Важно не то, что художник согласился увековечить аморального субъекта; важно то, что морального императива не стало в той прямой перспективе – которую предложил Ренессанс. Релятивизм сделался нормой: идеология империи победила республиканскую идею. Но без республиканской идеи Ренессанс не существует.
От имперской морали к республиканской и от республиканской к имперской: мутации в искусстве Ренессанса тождественны тому процессу, которые пережил авангард XX в. Авангардист отвергал имперское искусство XIX в., отвергал художественный рынок; новатор пожелал, чтобы его произведения стали основанием для новых критериев. Сначала казалось, что новые критерии исключают каноны вообще. Музеи старого искусства желали снести, чтобы устранить канон, но скоро построили новые музеи, и эти музеи уже не сносили. Авангард быстро отождествил себя с властью, и власть отождествила себя с авангардом; правитель единомышленник художника или наоборот – уже непонятно. В 1916 г. Маяковский пишет: «Почему не атакован Пушкин и прочие генералы классики», а в 1926 г. он пишет так: «я хочу, чтоб к штыку приравняли перо, с чугуном чтоб и с выделкой стали, о работе стихов, от Политбюро, чтобы делал доклады Сталин». Пишет один и тот же человек, неужели для бунта против авторитета Пушкина потребовался авторитет Политбюро? То же чувство удивления охватывает, когда банкира Скровеньи, осужденного в Ад за ростовщичество, видим в капелле дель Арена подле Мадонны. Ведь было уже решено строить бескомпромиссный новый мир, как же так?

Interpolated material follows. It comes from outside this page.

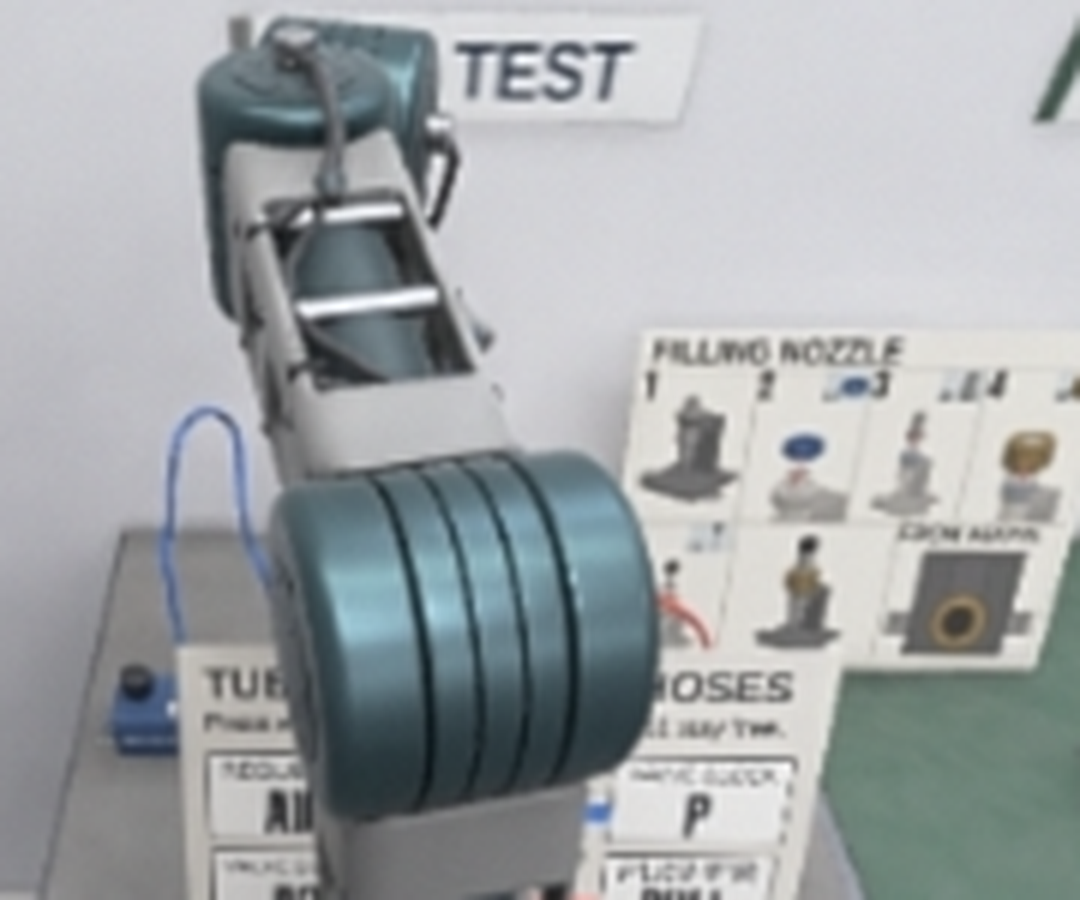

Сравнивать Ренессанс с авангардом необходимо, сценарий сходен: очищение веры от канона завершилось новой идеологией и новым каноном. Процесс мутаций эстетики Ренессанса развивался внутри христианской веры, а процесс мутаций авангарда развивался внутри коммунистической веры, но несмотря на идеологическое различие – социальный принцип мутации тот же. Христианская вера, вмененная как догма в сознание абсолютистского общества, и индивидуально пережитая вера в Христа в сознании республиканского общества – это разные убеждения. Индивидуально осознанная вера в коммунизм и общественная идеология, принуждающая к вере, – это различные состояния. Сегодняшним зрителям мнится, что содержание картин – в утверждении веры; и это так; но в еще большей степени содержанием картин является вера не вмененная, а пережитая персонально, не вера, воспринятая как данность, но осознанная лично. Именно этот процесс – переосмысление веры внутри республиканского свободного сознания – и становится содержанием ренессансной эстетики и эстетики авангарда; и медленное, неуклонное, неотвратимое растворение индивидуальной веры в новом каноне – становится драмой эпохи. От имперского сознания – к республиканскому и затем вспять, к имперскому сознанию уже нового издания: принцип трансформаций роднит Ренессанс и авангард.